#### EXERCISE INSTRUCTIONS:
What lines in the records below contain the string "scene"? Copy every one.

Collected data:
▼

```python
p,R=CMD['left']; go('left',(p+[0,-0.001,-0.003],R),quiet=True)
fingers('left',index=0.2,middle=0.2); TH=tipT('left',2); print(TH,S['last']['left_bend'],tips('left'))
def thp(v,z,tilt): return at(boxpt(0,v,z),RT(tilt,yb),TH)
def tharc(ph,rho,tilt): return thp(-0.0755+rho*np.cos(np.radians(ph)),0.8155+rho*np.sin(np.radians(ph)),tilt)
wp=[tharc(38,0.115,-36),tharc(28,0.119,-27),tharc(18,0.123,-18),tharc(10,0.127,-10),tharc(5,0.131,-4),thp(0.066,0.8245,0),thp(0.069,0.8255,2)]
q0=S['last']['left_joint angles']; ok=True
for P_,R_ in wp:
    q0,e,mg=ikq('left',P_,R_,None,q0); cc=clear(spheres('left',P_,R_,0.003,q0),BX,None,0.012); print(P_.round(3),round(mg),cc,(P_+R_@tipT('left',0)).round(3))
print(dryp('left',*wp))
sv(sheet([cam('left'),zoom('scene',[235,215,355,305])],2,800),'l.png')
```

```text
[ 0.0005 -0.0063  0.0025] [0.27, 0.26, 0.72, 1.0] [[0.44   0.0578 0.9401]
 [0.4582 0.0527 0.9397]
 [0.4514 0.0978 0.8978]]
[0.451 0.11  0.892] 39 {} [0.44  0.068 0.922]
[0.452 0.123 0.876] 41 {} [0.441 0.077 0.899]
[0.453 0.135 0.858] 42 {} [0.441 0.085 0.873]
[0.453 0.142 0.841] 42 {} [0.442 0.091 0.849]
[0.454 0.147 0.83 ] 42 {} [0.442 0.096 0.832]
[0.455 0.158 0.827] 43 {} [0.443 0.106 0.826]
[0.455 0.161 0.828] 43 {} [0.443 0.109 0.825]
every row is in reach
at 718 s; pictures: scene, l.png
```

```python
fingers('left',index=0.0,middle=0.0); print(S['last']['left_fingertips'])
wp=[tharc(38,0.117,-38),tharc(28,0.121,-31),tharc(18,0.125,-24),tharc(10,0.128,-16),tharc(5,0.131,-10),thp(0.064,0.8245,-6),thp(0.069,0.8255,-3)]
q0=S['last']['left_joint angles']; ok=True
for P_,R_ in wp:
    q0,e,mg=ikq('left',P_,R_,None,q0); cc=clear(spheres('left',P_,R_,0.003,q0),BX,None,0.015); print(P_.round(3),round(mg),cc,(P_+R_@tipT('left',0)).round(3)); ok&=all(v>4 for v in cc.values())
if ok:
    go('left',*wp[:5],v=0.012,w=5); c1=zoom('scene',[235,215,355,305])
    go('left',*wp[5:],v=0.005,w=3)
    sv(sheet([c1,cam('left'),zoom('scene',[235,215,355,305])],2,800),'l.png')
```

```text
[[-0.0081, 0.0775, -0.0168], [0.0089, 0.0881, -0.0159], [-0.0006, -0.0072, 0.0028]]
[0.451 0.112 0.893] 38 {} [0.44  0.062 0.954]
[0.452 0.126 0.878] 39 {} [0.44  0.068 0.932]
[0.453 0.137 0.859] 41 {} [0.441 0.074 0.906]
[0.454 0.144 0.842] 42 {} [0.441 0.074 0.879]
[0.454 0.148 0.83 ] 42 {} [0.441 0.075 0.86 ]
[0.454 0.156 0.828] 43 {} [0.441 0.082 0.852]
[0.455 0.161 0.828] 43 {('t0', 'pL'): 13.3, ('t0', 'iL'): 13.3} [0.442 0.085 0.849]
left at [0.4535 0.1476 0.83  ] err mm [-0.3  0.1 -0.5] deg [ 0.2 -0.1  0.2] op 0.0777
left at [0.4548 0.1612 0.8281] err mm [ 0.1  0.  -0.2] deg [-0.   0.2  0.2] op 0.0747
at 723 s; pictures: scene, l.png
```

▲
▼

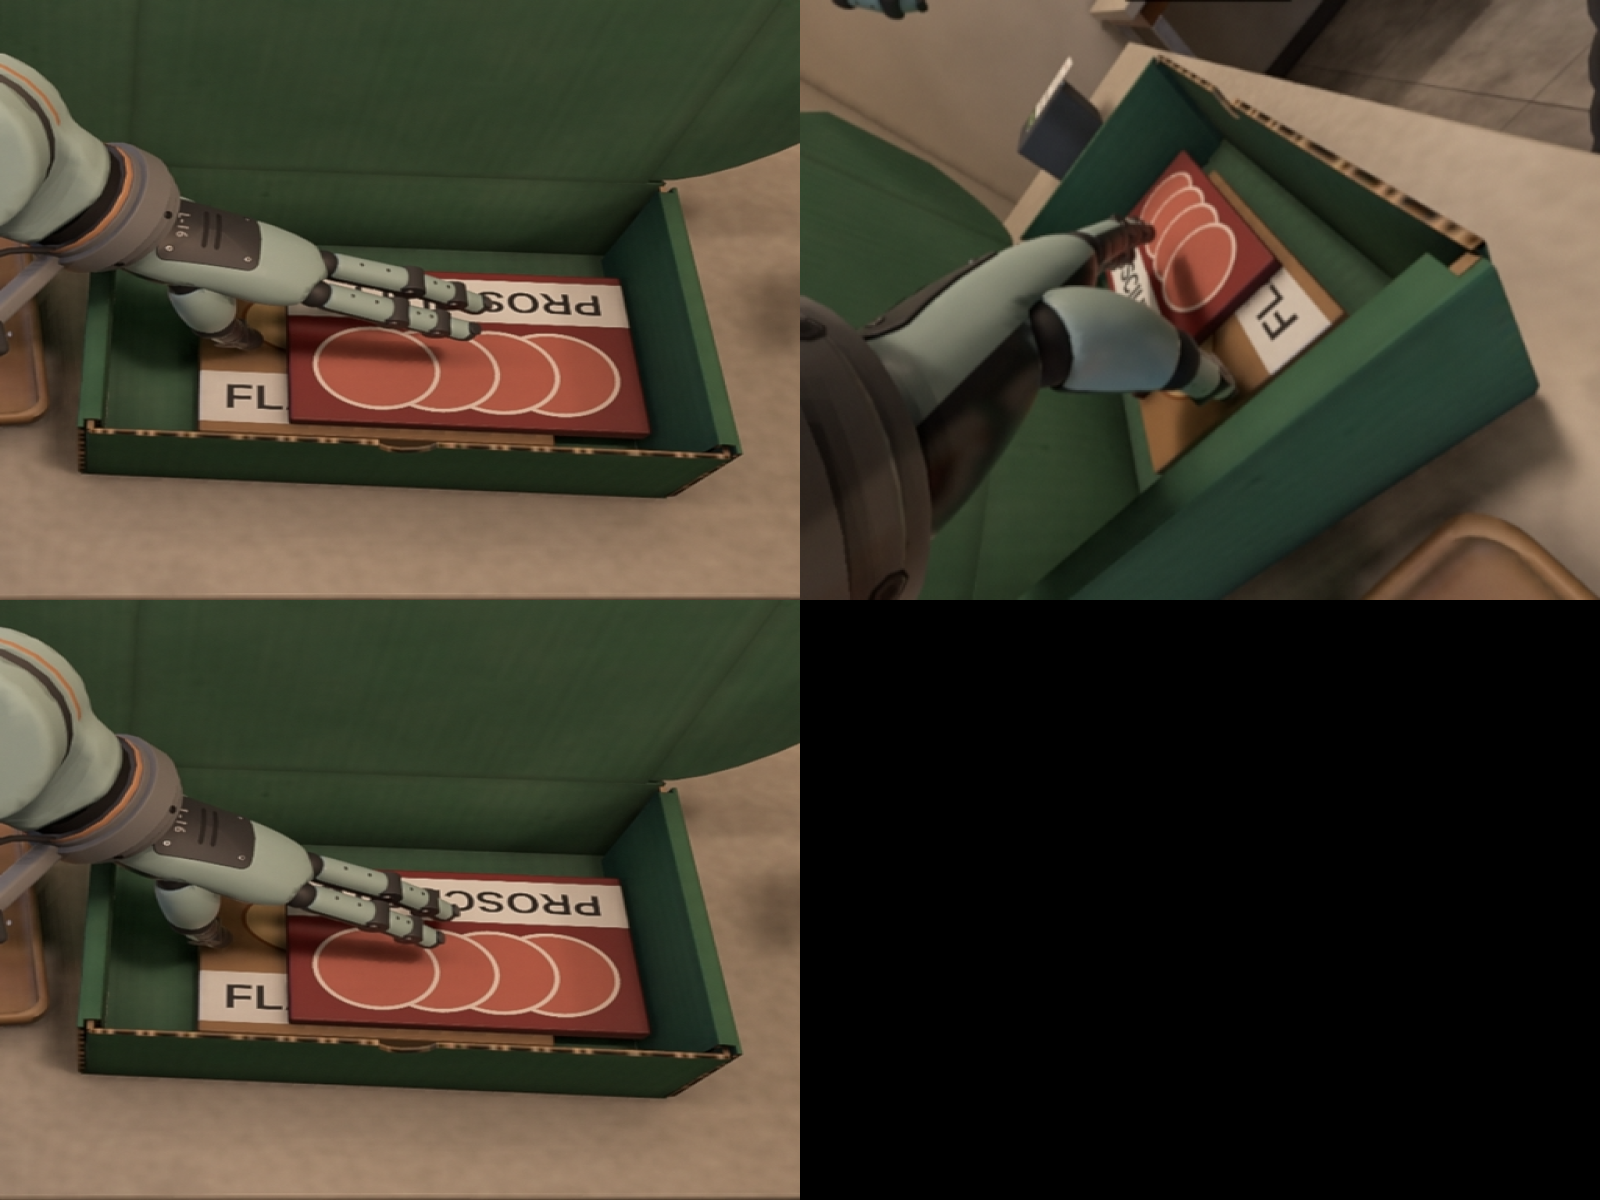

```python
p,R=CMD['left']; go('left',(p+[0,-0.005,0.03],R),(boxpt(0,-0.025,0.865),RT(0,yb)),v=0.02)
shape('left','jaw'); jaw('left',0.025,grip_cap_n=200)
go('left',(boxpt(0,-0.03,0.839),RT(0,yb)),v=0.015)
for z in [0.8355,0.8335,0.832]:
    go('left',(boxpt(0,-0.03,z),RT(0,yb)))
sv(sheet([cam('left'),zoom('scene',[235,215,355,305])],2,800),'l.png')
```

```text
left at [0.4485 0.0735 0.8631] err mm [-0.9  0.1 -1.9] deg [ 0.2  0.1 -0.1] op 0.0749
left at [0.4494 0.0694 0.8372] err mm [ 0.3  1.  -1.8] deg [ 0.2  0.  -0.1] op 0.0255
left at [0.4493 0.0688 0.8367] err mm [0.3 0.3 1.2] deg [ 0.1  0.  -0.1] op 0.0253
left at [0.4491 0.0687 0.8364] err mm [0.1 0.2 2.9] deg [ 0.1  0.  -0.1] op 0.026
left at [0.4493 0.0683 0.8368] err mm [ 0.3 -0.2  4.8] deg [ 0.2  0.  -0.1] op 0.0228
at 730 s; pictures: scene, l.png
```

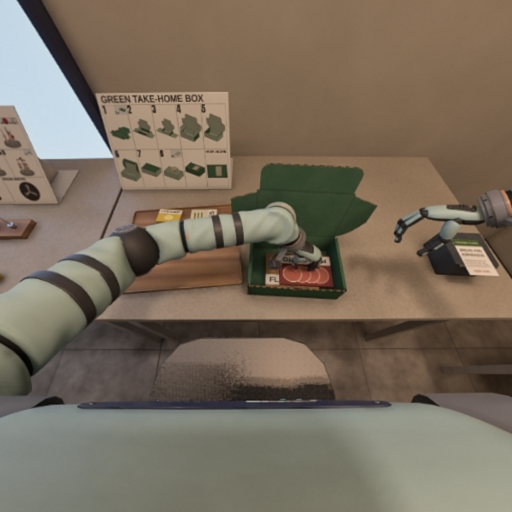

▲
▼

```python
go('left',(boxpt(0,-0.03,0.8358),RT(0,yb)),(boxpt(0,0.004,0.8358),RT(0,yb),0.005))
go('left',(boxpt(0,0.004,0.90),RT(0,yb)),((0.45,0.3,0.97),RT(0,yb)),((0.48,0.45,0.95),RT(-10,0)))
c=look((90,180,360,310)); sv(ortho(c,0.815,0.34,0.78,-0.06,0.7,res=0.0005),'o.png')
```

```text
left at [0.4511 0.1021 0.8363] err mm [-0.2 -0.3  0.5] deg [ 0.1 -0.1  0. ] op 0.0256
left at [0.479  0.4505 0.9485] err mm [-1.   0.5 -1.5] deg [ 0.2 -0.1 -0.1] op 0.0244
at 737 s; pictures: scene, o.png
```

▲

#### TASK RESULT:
sv(sheet([cam('left'),zoom('scene',[235,215,355,305])],2,800),'l.png')
at 718 s; pictures: scene, l.png
    go('left',*wp[:5],v=0.012,w=5); c1=zoom('scene',[235,215,355,305])
    sv(sheet([c1,cam('left'),zoom('scene',[235,215,355,305])],2,800),'l.png')
at 723 s; pictures: scene, l.png
sv(sheet([cam('left'),zoom('scene',[235,215,355,305])],2,800),'l.png')
at 730 s; pictures: scene, l.png
at 737 s; pictures: scene, o.png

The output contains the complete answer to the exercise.